Benim uzun süredir yaptığım çalışma Dink cinayetine başka bir pencereden bakıyor.
Türkiye 19 Ocak 2007 gününe nasıl geldi? Odayı kim ısıttı ve tetikçileri kim yetiştirdi.
Kafes Planı'nda da açıkça yazıldığı şekliyle
Rahip Santoro,
Malatya Zirve ve Hrant Dink operasyonları nasıl yapıldı?
Eğer doğru soruları doğru kişilere sorarsanız doğru sonuca da ulaşabiliyorsunuz. Bi
Ermeni Var isimli çalışmam bu açıdan çok yeni bilgiler ortaya koyuyor. Odanın nasıl ısıtıldığı, tetikçilerin nasıl seçildiği o niyetle bakılırsa görülebiliyor.
İlginçtir bugüne kadar o kadar çok
soruşturma, ön inceleme yapıldı. Fakat en basit sorular bile sorulması gerekenlere sorulmamış. Mesela kimse
Coşkun İğci'ye Ogün Samast'ı tanıyıp tanımadığını sormamış. Ya da Astsubay Satılmış
Şahin'in nasıl olup da adı bu cinayete karışmış herkesle çok yakından görüştüğü araştırılmamış. Gerçi birkaç soru sorulmuş. Ama
astsubay 'Birkaç kez takıldık' demişler. Müfettişler de bunu mantıklı bulmuş. Ama o astsubayın cinayetten bir gün önce İstanbul'da neler yaptığı incelenmemiş. Şahin 'Görevdeydim' demiş. Ama bu ne tesadüf ki 365 günde bir gün göreve gidiyor ve o gün de tetikçinin evinin yanında görülüyor.
Trabzon Alay Komutanı
Ali Öz ile Dink'i tehdit eden
Veli Küçük arasındaki ilişki sorgulanmamış. Hatta tanıştıklarından bile emin değil soruşturmayı yapanlar. Ama kitaba baktığınızda göreceksiniz ki cinayet öncesi bir araya gelmişler.

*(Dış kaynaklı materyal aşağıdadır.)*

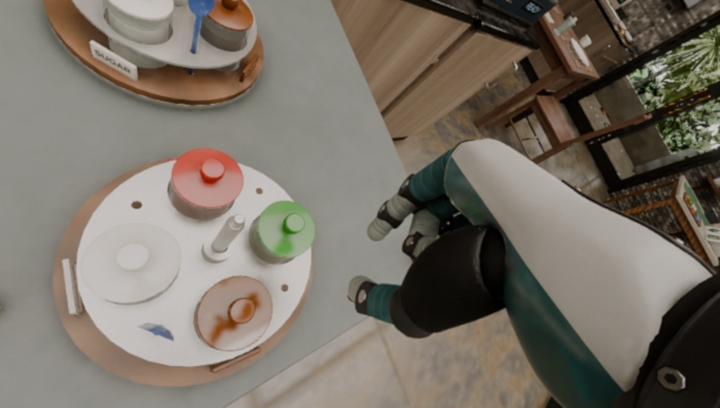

Kitapta 2002-2007 arasındaki birçok olayın çok çarpıcı ayrıntılarını da 'odanın nasıl ısıtıldığı' örneği olarak ele aldım. Rahip Santoro öldürülürken kilisede bulunan
JİTEM muhbiri hiç
gündem olmamış mesela. Ya da Ordu'da
Kürt-Türk savaşı çıkarmak için
bomba atan TKMPL'nin aynı zamanda ülkücüleri provokasyona hazırlandığını... Sakarya'da KESK'i kundaklayan kişinin de bir şekilde
jandarma ile irtibatlı çıkması sorgulanmamış. Trabzon'da sabah
akşam misyonerlik karşıtı yayınlar yapan medya grubuna bakılmamış.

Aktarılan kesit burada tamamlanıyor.